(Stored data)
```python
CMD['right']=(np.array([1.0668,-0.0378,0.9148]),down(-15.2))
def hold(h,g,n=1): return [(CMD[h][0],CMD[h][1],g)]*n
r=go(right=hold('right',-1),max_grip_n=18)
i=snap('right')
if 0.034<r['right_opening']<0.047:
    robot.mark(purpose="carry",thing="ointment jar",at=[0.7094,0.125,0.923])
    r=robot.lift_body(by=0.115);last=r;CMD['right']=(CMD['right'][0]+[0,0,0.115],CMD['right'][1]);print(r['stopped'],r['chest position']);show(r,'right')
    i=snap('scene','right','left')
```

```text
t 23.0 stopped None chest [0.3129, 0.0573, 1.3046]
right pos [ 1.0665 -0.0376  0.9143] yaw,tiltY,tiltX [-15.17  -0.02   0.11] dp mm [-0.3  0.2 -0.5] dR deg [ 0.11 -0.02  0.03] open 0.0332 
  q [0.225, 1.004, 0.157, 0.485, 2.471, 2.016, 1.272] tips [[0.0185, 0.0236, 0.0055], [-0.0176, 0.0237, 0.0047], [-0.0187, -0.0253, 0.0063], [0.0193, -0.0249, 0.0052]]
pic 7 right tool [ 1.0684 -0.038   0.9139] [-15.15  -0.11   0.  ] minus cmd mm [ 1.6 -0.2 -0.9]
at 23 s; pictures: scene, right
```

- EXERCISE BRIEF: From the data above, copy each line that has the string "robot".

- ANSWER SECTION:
    robot.mark(purpose="carry",thing="ointment jar",at=[0.7094,0.125,0.923])
    r=robot.lift_body(by=0.115);last=r;CMD['right']=(CMD['right'][0]+[0,0,0.115],CMD['right'][1]);print(r['stopped'],r['chest position']);show(r,'right')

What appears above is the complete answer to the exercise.